Fluorescent imaging with indocyanine green (ICG) can effectively guide lymphadenectomy in patients being operated on for gastric cancer, according to Korean researchers. Dr. Woo Jin Hyung of Yonsei University College of Medicine, Seoul, and colleagues enrolled 40 patients who underwent endoscopic peritumoral injection of ICG to the submucosal layer one day before robotic gastrectomy. 

Using near-infrared (NIR) imaging allowed them to perform complete lymphadenectomy for all patients and to assess the thoroughness of the lymphadenectomy intraoperatively.

The results were compared with those of 40 comparable historic controls who had previously undergone the same procedure without the use of ICG. Overall, there was a mean total of 48.9 lymph nodes retrieved per patient in the ICG group compared to 35.2 in the controls, a significant difference.

More lymph nodes were retrieved at nodal stations 2, 6, 7, 8 and 9. In addition, five NIR group patients exhibited lymph node metastases, and all were fluorescent. Thus, the researchers write in JAMA Surgery, online November 14, the findings "suggest that fluorescent lymphography may be useful intraoperatively for identifying and retrieving all necessary lymph nodes for a complete and thorough lymphadenectomy."

In an accompanying editorial, Dr.
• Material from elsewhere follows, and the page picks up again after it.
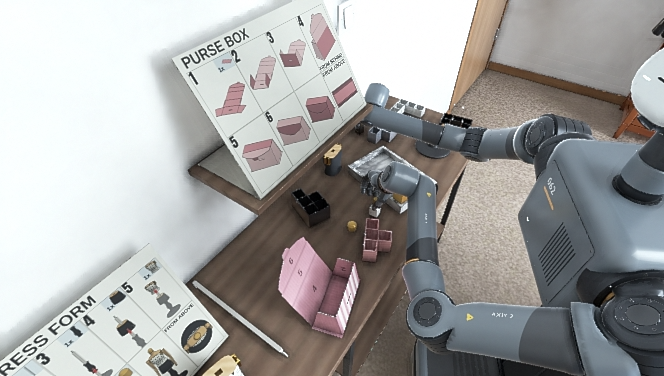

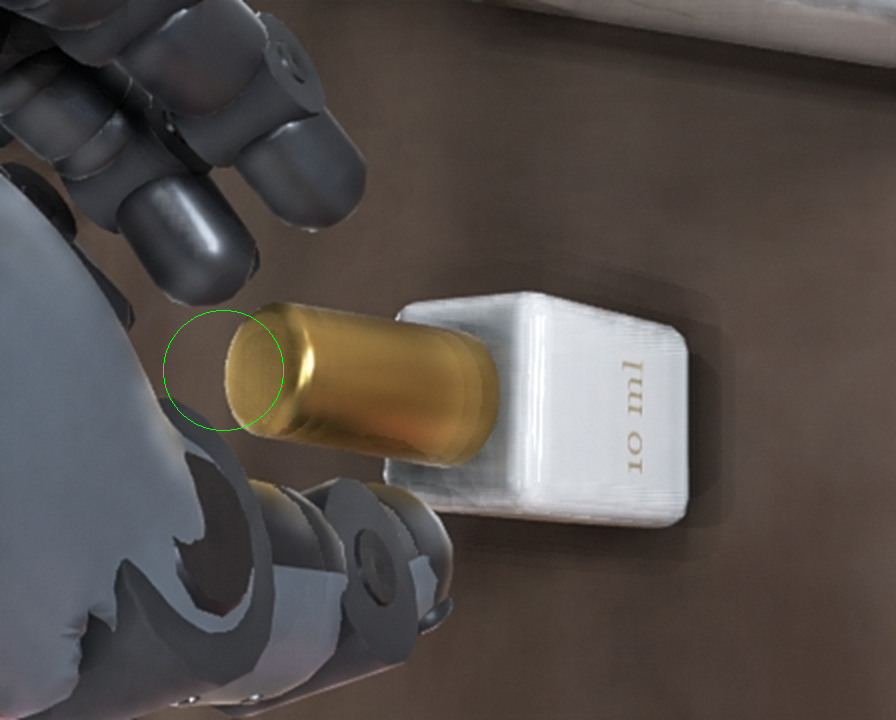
Marco G. Patti and colleagues at the University of North Carolina at Chapel Hill observe, "The use of ICG could increase the number of retrieved lymph nodes, allowing better staging and improving the cure rate."

Dr. Dan G. Blazer III of Duke University Medical Center, in Durham, North Carolina, said, "The extent of lymphadenectomy during gastrectomy for patients with resectable gastric cancer continues to be a lively debate in the surgical literature.

Lymph node dissection

Whether extended lymph node dissection offers a true therapeutic benefit versus just more accurate staging remains controversial. What is clear is that extended lymphadenectomy requires more technical skill and may be associated with increased morbidity."

Dr. Blazer, who specializes in the surgical management of patients with gastrointestinal malignancies, told Reuters Health by email that the study "is an intriguing effort by the investigators to use novel imaging techniques to achieve a lymphadenectomy comparable to traditionally extended lymph node dissection while minimizing surgical morbidity."